Dider Pleux, psychologue, spécialiste de l'éducation des enfants, se penche sur le cas Françoise Dolto. Il énonce que comme Freud, elle a émis des avis qui se veulent désormais des dogmes. Il se fait évidemment étriller par les partisans des deux. Et pourtant, la contradiction me paraît saine, elle devrait nous permettre de décortiquer le travail des uns et des autres et d'en tirer le meilleur pour nous et nos enfants. On reproche à l'auteur de s'en prendre à la vie de F. Dolto, c'est vrai. Est-il utile de savoir qu'elle a frayé avec l'extrême droite, qu'elle a travaillé avec Alexis Carrel, eugéniste, partisan du gazage des handicapés, ardent collaborateur pendant la guerre, et que son comportement sous Vichy peut être mal interprété puisqu'il est trouble ? Est-il nécessaire de la contredire sur son enfance qu'elle dit avoir été traumatisante alors, que lettres à l'appui, D. Pleux dit qu'elle fut plutôt une enfant préservée, écoutée dans une famille aimante ? Je ne sais pas, mais cela peut aider à comprendre son cheminement, et pourquoi nier la réalité pour elle alors que d'autres n'ont pas eu cette chance ?

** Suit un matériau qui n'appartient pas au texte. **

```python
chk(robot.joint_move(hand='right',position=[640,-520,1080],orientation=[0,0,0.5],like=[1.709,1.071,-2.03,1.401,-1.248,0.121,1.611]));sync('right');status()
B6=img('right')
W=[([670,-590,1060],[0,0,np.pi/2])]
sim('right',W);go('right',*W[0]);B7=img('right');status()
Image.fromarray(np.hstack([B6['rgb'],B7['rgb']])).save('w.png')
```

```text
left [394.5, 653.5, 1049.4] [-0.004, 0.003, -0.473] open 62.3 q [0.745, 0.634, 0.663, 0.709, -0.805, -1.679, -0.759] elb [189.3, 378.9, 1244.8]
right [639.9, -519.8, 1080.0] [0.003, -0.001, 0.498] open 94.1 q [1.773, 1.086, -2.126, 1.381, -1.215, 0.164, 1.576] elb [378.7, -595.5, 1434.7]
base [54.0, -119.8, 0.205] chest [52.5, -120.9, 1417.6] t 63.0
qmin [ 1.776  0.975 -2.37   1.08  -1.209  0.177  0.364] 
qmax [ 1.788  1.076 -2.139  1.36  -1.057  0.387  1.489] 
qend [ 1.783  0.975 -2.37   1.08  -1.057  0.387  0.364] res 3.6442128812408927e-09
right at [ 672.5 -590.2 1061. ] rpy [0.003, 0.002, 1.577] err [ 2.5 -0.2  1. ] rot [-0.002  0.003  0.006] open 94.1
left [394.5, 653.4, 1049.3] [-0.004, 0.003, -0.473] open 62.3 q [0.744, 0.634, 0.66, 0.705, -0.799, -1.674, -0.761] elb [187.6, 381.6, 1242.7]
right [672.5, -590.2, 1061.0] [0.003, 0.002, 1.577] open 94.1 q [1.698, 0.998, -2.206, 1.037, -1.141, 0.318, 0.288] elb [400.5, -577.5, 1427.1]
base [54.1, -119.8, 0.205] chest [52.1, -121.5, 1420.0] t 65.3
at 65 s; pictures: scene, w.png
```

D. Pleux explique qu'elle se crée sa propre réalité à partir de sa psychanalyse : elle se focalise sur ce qui n'a pas été dans son enfance, reste bloquée dessus pour ensuite reconstruire sa réalité à elle, celle qui colle à ses idées. En France, "si le réel donne tort à l'idée, alors on change de réel afin de conserver l'idée à laquelle les idéologues vouent un culte ! " (Michel Onfray, dans la préface, p.5). Et toutes ses interventions sont ensuite basées sur ce réel qu'elle s'est recréé : elle pense en opposition à sa mère et son père à qui elle reproche maintes et maintes choses. Mais d'un cas on ne peut faire généralité. Et non, la crise d'adolescence n'est pas un passage obligatoire (même si cette période n'est pas aisée, rien n'empêche qu'elle se passe relativement paisiblement, ce que je remarque de plus en plus chez moi et autour de moi (pour le moment) étant parent d'ados et amis de parents d'ados plutôt sereins.
Un bouquin utile, sans doute excessif parfois, qui plutôt que de créer la polémique devrait inciter au débat d'idées entre psychologues et psychanalystes, et pourquoi pas, nous parents et enfants si nous ne sommes pas oubliés.